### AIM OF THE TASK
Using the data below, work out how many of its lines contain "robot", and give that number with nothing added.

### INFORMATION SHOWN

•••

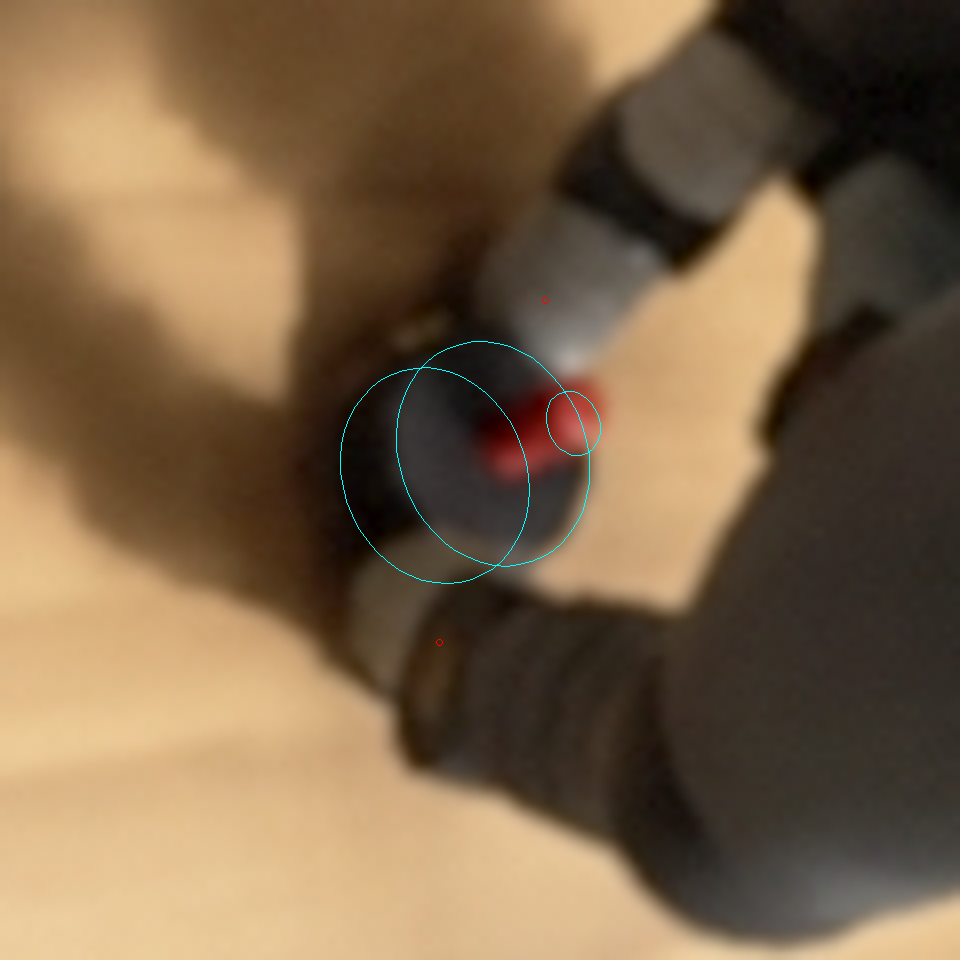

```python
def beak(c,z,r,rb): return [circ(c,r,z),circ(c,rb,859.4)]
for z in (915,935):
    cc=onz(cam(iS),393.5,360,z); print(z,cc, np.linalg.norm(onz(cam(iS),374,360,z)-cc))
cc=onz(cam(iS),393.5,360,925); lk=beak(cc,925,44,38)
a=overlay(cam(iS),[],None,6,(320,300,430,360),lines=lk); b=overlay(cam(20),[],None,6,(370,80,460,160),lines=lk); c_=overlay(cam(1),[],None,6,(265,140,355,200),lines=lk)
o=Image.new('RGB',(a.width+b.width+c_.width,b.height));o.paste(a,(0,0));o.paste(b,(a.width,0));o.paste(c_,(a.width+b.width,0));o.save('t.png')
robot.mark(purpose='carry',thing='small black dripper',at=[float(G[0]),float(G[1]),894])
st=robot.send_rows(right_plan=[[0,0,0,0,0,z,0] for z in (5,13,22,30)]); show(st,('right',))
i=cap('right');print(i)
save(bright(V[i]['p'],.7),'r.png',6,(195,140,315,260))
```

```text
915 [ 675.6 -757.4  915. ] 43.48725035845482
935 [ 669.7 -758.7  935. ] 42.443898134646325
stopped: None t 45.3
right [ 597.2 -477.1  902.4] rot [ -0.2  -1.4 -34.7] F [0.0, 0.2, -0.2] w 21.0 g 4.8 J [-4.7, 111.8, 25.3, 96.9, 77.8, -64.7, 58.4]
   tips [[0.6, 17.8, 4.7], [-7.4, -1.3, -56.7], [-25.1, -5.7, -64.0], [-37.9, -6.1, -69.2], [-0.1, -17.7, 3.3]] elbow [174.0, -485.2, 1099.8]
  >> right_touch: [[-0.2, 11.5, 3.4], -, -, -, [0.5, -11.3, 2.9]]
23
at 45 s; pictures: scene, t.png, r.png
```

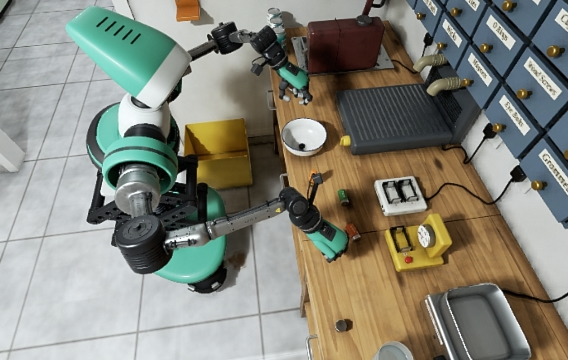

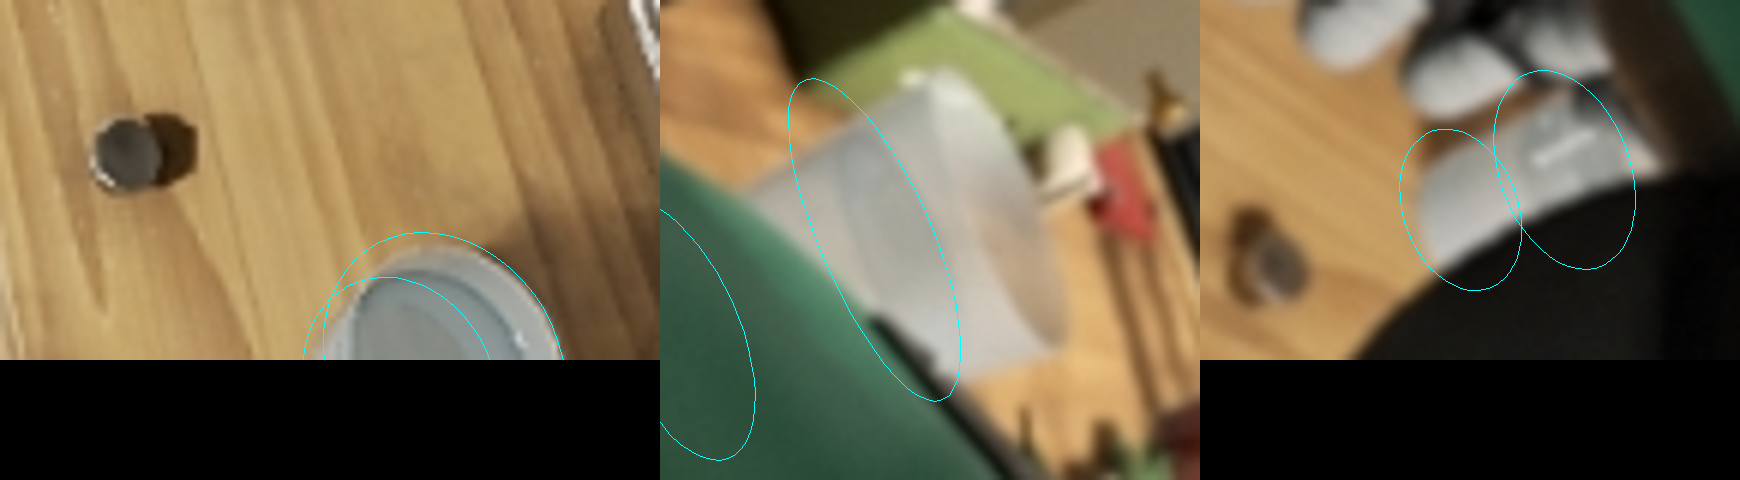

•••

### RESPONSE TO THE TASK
2